Le conseil étudiera ses options dans cette affaire, a dit M. Lafrance. « C’est délicat parce que la communauté a été divisée. On ne veut pas relancer cette controverse. On n’a pas encore pu en discuter entre nous pour voir quelle orientation on va se donner. Mais on va le faire, c’est sûr », s’engage-t-il.

Le nouveau conseil devra également statuer sur les 29 règlements toujours en suspens. Le juge Tôth les avait suspendus temporairement lors du procès, le temps qu’il rende sa décision.

 La Ville avait ouvert 50 registres sur autant de zones concernées par des changements aux règlements 254 et 256. Des 50 registres, 29 ont obtenu assez de signatures pour décréter des référendums. Les 16 autres ont été adoptés sans plébiscite puisque le nombre de signatures requis n’avait pas été atteint. Notons que la Ville avait retiré 5 registres puisque des erreurs avaient été décelées dans les avis publics les décrivant.

Sortie de crise

De son côté, le groupe de citoyens est ouvert à discuter avec le nouveau conseil d’une sortie de crise, assure leur porte-parole, Robert Benoit. Une rencontre aura lieu en janvier entre les citoyens et leurs procureurs dans cette affaire. Les 24 citoyens signataires de la contestation judiciaire feront le point par la suite, a-t-il dit.
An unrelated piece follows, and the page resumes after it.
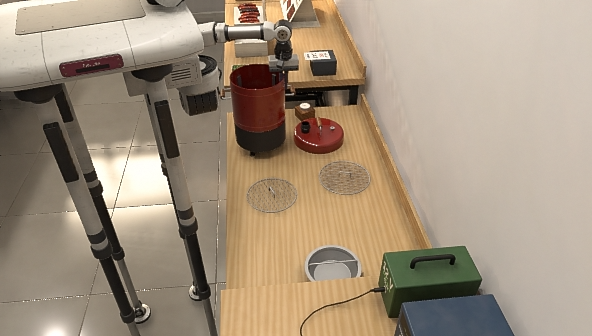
Chose certaine, une audience devant trois juges de la Cour d’appel est prévue le 15 mars. Les deux parties auront une heure pour faire valoir leurs arguments sur le verdict rendu le 5 janvier 2017 par le juge Tôth de la Cour supérieure. 

M. Benoit reconnaît que le nouveau conseil se retrouve dans une drôle de position dans ce dossier. 
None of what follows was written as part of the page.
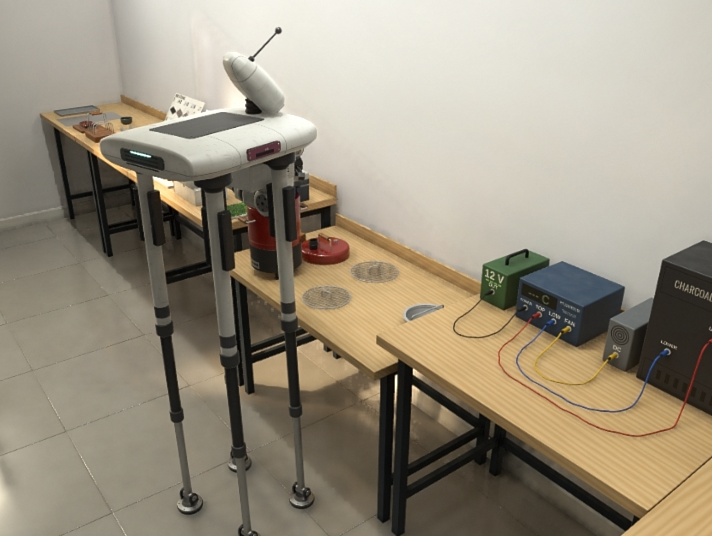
Plusieurs possibilités sont plausibles pour corriger les erreurs de l’ancien conseil, dit-il. Le plus simple, croit-il, serait cependant que la Cour d’appel casse le jugement de la Cour supérieure. Ce jugement doit être effacé, insiste-t-il, parce qu’il fait jurisprudence. « Nous, on veut renverser cette décision. On ne veut pas que d’autres municipalités puissent utiliser cette méthode. Elle est tellement complexe que les citoyens ne peuvent s’y retrouver. Elle met en péril la participation des citoyens. On doit faire ce combat parce qu’on pense que ça ne respecte pas la Loi sur l’aménagement et l’urbanisme. »

François Champagne, un des membres du groupe de 24 citoyens, renchérit : « Le conseil précédent est allé si loin là-dedans. C’est un affront aux citoyens. Il faut que la Cour reconnaisse que cette façon de procéder ne respecte pas la loi. Il y a un danger énorme parce que ça va se répéter ailleurs. On a une responsabilité énorme. Si on ne va pas au bout de l’exercice, on va se ramasser avec des reculs dans nos plans d’urbanisme. »

Pour M. Champagne, la population de Sutton a parlé le 5 novembre en évinçant les cinq élus qui briguaient de nouveau les suffrages. « Il faut qu’elle gagne sur toute la ligne », a-t-il dit référant à la Cour d’appel.